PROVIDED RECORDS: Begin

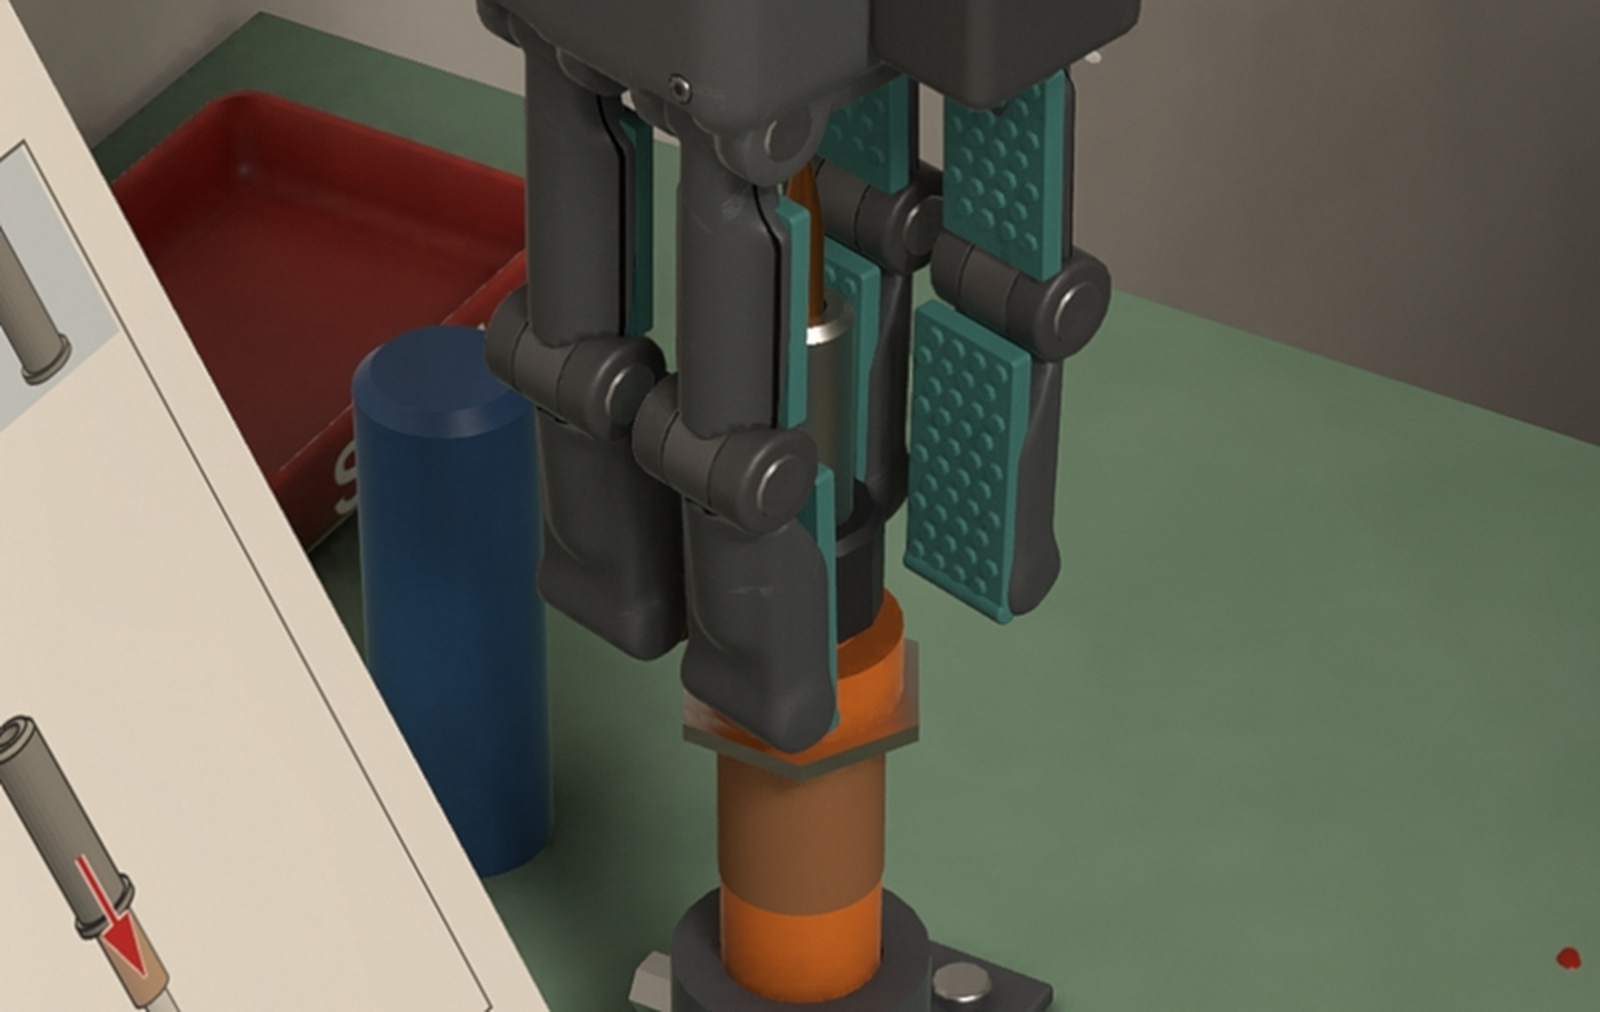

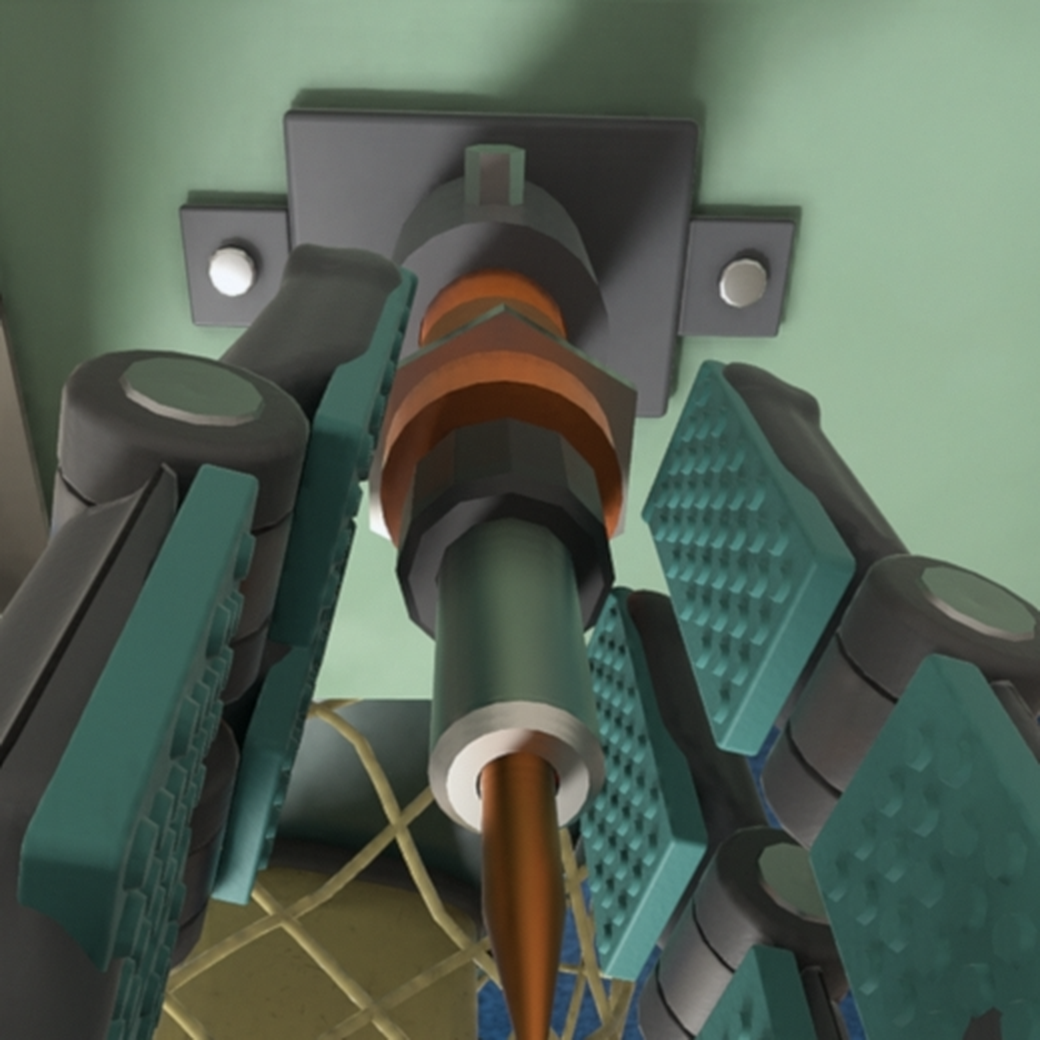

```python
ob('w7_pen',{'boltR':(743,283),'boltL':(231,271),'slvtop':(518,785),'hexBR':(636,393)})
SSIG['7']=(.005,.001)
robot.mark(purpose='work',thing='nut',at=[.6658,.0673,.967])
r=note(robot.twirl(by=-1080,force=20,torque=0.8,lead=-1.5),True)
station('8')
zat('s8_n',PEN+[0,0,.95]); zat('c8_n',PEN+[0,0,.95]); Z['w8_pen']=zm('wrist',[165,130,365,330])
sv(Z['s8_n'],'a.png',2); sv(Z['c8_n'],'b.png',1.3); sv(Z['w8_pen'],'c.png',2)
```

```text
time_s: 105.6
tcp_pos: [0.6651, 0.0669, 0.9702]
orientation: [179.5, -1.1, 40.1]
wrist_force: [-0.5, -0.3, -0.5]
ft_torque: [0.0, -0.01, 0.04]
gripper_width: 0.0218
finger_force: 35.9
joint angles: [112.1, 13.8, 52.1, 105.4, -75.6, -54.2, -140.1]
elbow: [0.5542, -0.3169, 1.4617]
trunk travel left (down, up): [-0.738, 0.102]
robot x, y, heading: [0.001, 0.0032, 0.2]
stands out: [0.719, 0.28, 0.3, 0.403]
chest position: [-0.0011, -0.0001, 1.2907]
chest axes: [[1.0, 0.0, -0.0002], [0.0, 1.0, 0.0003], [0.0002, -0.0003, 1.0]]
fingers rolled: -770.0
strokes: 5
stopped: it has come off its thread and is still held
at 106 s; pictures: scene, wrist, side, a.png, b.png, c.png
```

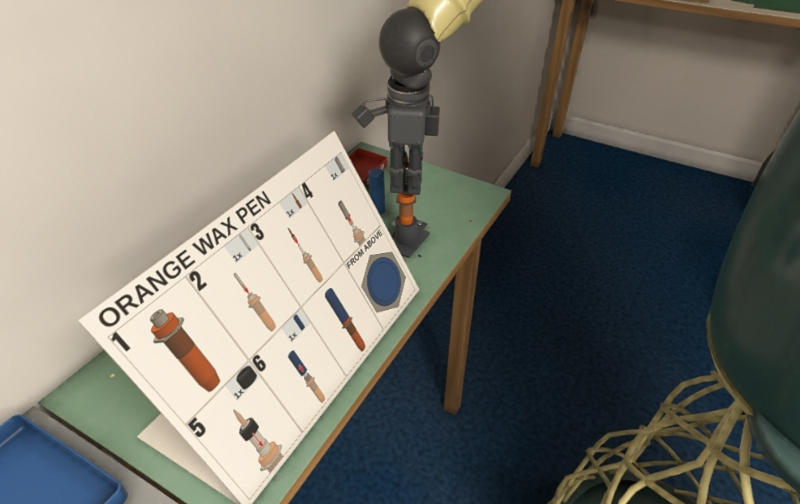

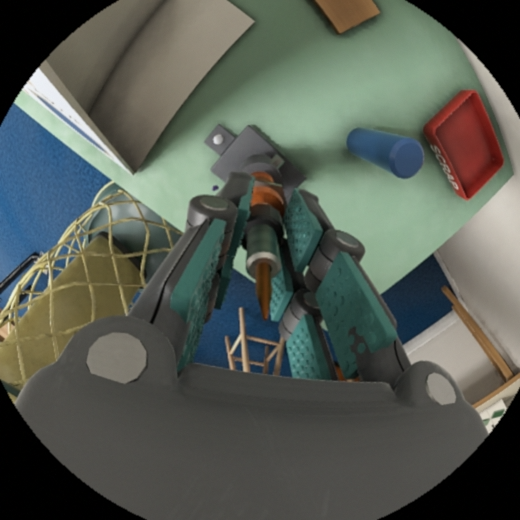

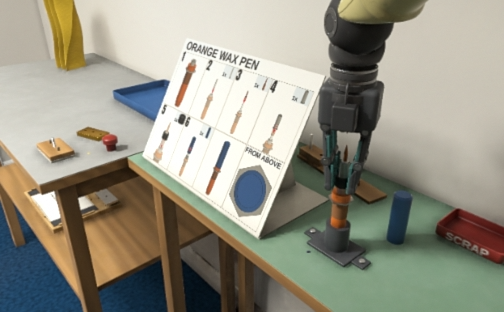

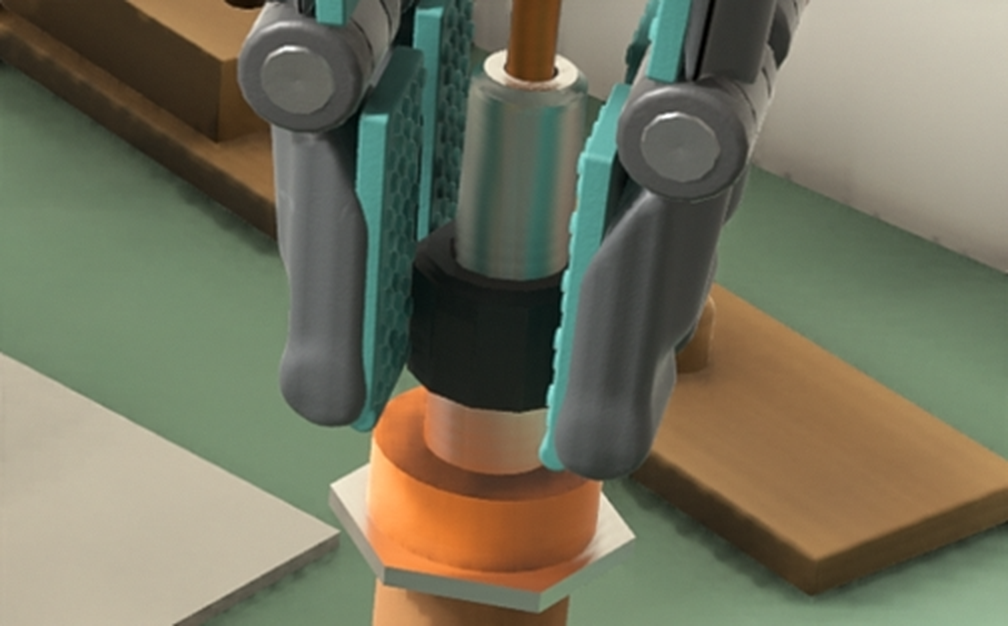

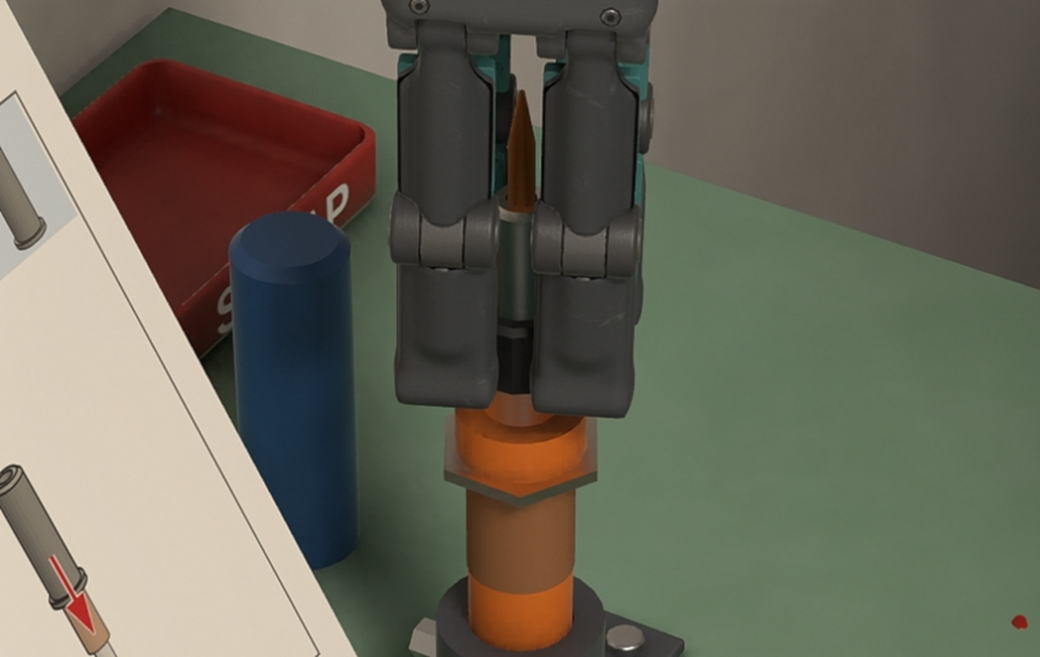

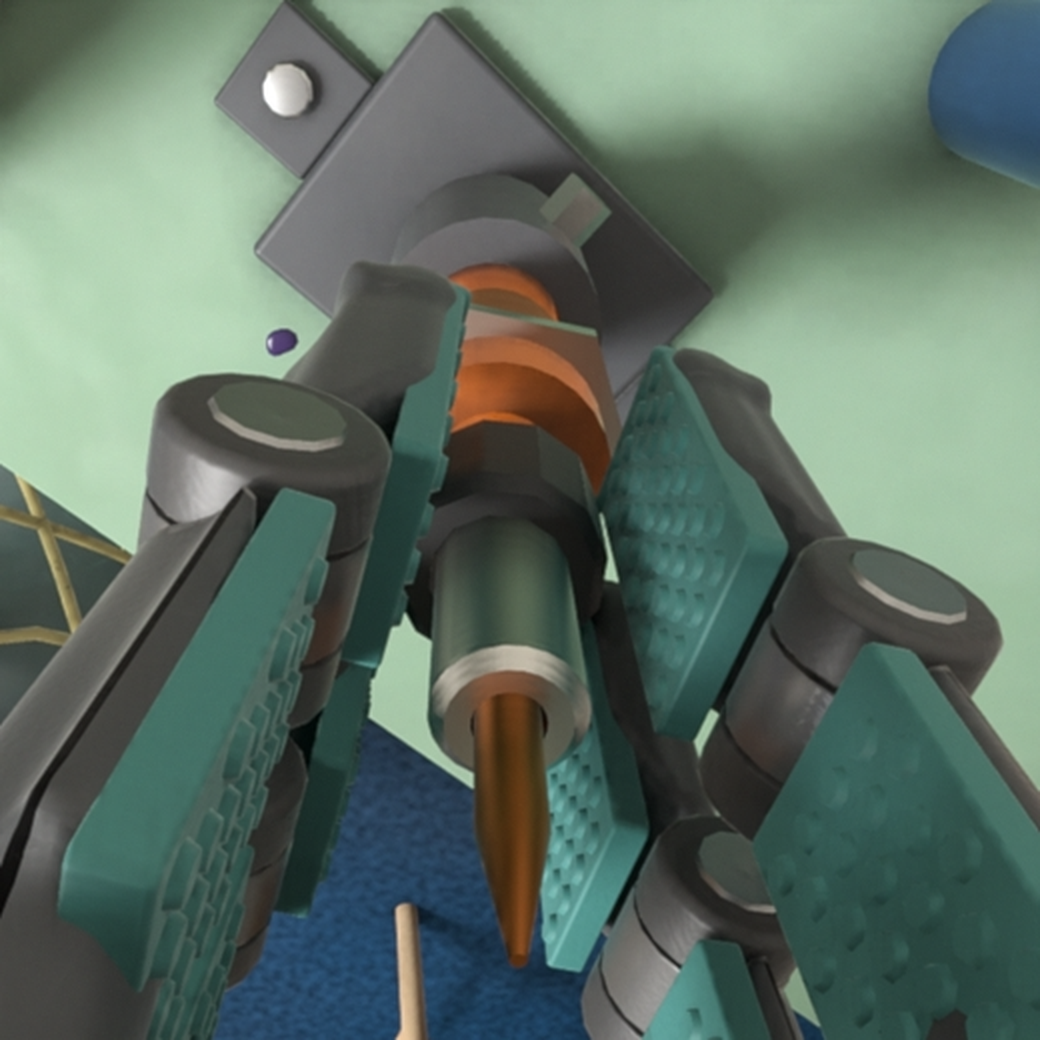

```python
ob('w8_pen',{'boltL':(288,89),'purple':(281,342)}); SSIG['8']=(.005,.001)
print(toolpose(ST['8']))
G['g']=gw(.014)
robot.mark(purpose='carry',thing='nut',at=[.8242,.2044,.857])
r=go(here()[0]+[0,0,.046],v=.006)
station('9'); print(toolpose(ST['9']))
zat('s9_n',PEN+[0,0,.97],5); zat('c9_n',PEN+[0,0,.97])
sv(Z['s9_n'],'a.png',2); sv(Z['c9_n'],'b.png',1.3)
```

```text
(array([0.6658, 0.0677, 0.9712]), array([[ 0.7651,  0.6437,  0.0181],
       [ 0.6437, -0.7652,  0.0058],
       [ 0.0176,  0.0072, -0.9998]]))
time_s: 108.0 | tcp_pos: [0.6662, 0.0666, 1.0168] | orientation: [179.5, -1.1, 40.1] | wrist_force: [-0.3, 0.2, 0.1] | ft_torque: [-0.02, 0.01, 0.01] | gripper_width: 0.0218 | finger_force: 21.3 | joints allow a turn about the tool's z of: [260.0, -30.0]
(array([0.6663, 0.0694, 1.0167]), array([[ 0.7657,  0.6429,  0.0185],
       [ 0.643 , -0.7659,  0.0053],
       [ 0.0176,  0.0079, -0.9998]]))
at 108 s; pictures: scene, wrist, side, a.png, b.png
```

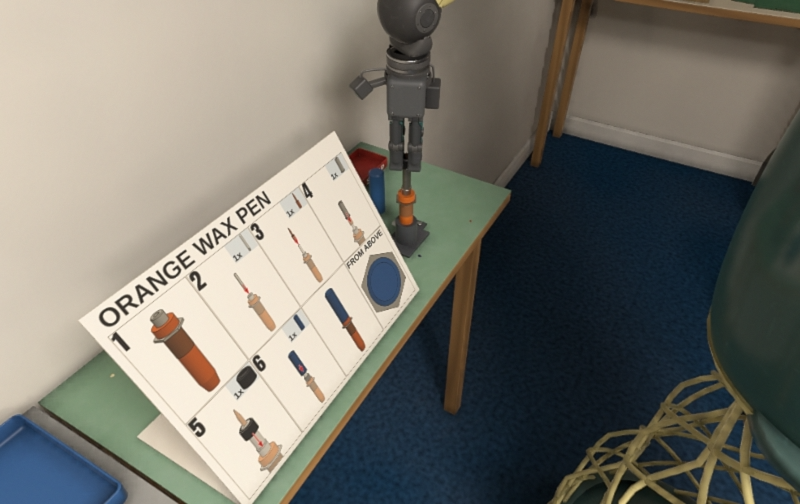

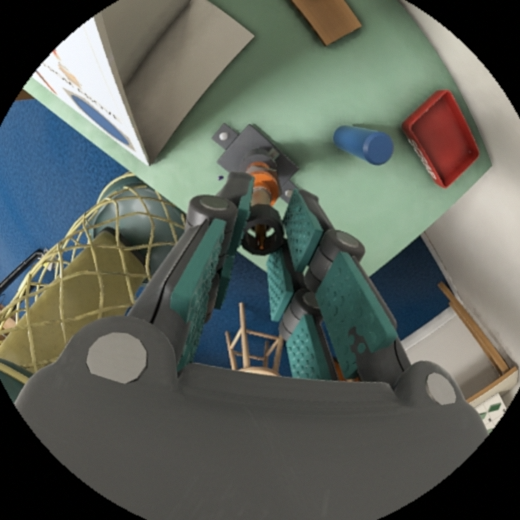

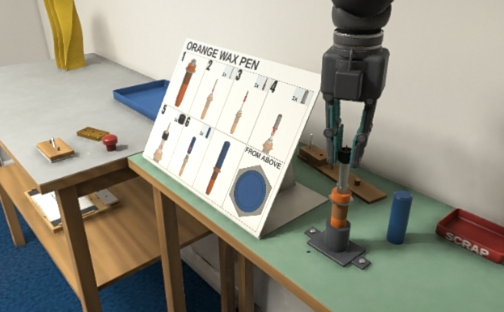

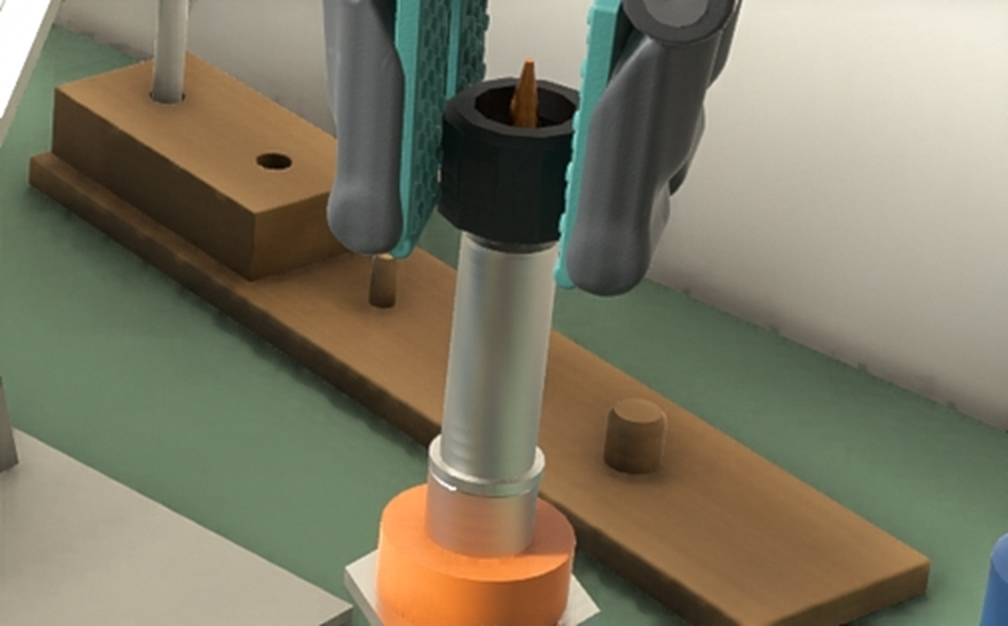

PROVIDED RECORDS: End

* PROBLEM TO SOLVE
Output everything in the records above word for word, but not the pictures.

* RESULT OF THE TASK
```python
ob('w7_pen',{'boltR':(743,283),'boltL':(231,271),'slvtop':(518,785),'hexBR':(636,393)})
SSIG['7']=(.005,.001)
robot.mark(purpose='work',thing='nut',at=[.6658,.0673,.967])
r=note(robot.twirl(by=-1080,force=20,torque=0.8,lead=-1.5),True)
station('8')
zat('s8_n',PEN+[0,0,.95]); zat('c8_n',PEN+[0,0,.95]); Z['w8_pen']=zm('wrist',[165,130,365,330])
sv(Z['s8_n'],'a.png',2); sv(Z['c8_n'],'b.png',1.3); sv(Z['w8_pen'],'c.png',2)
```

```text
time_s: 105.6
tcp_pos: [0.6651, 0.0669, 0.9702]
orientation: [179.5, -1.1, 40.1]
wrist_force: [-0.5, -0.3, -0.5]
ft_torque: [0.0, -0.01, 0.04]
gripper_width: 0.0218
finger_force: 35.9
joint angles: [112.1, 13.8, 52.1, 105.4, -75.6, -54.2, -140.1]
elbow: [0.5542, -0.3169, 1.4617]
trunk travel left (down, up): [-0.738, 0.102]
robot x, y, heading: [0.001, 0.0032, 0.2]
stands out: [0.719, 0.28, 0.3, 0.403]
chest position: [-0.0011, -0.0001, 1.2907]
chest axes: [[1.0, 0.0, -0.0002], [0.0, 1.0, 0.0003], [0.0002, -0.0003, 1.0]]
fingers rolled: -770.0
strokes: 5
stopped: it has come off its thread and is still held
at 106 s; pictures: scene, wrist, side, a.png, b.png, c.png
```







```python
ob('w8_pen',{'boltL':(288,89),'purple':(281,342)}); SSIG['8']=(.005,.001)
print(toolpose(ST['8']))
G['g']=gw(.014)
robot.mark(purpose='carry',thing='nut',at=[.8242,.2044,.857])
r=go(here()[0]+[0,0,.046],v=.006)
station('9'); print(toolpose(ST['9']))
zat('s9_n',PEN+[0,0,.97],5); zat('c9_n',PEN+[0,0,.97])
sv(Z['s9_n'],'a.png',2); sv(Z['c9_n'],'b.png',1.3)
```

```text
(array([0.6658, 0.0677, 0.9712]), array([[ 0.7651,  0.6437,  0.0181],
       [ 0.6437, -0.7652,  0.0058],
       [ 0.0176,  0.0072, -0.9998]]))
time_s: 108.0 | tcp_pos: [0.6662, 0.0666, 1.0168] | orientation: [179.5, -1.1, 40.1] | wrist_force: [-0.3, 0.2, 0.1] | ft_torque: [-0.02, 0.01, 0.01] | gripper_width: 0.0218 | finger_force: 21.3 | joints allow a turn about the tool's z of: [260.0, -30.0]
(array([0.6663, 0.0694, 1.0167]), array([[ 0.7657,  0.6429,  0.0185],
       [ 0.643 , -0.7659,  0.0053],
       [ 0.0176,  0.0079, -0.9998]]))
at 108 s; pictures: scene, wrist, side, a.png, b.png
```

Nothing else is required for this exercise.